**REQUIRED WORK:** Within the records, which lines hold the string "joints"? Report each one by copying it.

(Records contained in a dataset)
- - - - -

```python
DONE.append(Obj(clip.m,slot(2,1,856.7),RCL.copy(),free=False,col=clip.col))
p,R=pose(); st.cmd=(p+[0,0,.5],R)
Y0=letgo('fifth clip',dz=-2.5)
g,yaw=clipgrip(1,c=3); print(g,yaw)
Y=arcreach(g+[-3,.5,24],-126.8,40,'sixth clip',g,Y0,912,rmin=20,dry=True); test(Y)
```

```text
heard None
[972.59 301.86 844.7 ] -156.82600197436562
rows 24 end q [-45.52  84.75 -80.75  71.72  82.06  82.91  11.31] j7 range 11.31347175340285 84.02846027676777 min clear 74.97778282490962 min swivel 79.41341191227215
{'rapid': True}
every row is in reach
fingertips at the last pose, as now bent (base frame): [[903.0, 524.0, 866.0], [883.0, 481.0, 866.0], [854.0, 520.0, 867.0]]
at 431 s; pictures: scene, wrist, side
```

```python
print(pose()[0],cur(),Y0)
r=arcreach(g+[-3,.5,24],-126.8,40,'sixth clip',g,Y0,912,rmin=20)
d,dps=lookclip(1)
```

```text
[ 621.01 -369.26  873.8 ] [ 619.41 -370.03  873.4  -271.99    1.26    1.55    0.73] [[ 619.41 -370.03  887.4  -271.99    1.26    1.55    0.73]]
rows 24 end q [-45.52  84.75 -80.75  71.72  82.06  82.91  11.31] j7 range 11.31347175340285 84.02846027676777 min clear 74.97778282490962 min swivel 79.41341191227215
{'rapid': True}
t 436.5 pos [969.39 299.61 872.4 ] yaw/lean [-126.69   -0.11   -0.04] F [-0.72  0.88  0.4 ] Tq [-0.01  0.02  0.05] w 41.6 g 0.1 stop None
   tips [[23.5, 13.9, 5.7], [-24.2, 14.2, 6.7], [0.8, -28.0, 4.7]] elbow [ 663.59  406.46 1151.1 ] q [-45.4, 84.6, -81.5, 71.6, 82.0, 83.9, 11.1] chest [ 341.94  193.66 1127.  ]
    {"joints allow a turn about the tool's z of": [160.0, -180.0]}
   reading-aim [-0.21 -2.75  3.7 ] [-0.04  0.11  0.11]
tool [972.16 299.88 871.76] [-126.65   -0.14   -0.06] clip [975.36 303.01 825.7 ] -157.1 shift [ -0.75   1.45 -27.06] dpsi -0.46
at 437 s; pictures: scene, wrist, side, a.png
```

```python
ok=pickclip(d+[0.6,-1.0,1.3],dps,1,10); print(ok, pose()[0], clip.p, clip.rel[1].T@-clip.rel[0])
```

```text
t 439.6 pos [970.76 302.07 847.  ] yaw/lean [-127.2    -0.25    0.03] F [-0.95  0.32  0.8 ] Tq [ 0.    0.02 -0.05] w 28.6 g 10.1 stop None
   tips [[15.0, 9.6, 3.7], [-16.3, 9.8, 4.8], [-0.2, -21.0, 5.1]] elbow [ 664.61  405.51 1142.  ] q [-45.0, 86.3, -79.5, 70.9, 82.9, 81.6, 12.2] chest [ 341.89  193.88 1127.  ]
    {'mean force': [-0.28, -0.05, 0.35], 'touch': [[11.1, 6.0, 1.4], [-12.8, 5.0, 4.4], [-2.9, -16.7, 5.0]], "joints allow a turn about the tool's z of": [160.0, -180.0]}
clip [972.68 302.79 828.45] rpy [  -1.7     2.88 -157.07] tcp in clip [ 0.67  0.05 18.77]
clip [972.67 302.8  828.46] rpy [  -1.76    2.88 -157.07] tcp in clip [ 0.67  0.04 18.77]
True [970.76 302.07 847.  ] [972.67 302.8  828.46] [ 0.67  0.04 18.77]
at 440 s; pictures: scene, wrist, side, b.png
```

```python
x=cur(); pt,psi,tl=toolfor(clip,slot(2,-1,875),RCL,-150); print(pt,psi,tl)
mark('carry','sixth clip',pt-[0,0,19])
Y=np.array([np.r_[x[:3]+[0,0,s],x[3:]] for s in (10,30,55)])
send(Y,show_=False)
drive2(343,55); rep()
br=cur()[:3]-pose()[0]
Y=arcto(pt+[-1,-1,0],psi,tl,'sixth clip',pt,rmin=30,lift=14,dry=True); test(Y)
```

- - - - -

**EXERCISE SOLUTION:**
    {"joints allow a turn about the tool's z of": [160.0, -180.0]}
    {'mean force': [-0.28, -0.05, 0.35], 'touch': [[11.1, 6.0, 1.4], [-12.8, 5.0, 4.4], [-2.9, -16.7, 5.0]], "joints allow a turn about the tool's z of": [160.0, -180.0]}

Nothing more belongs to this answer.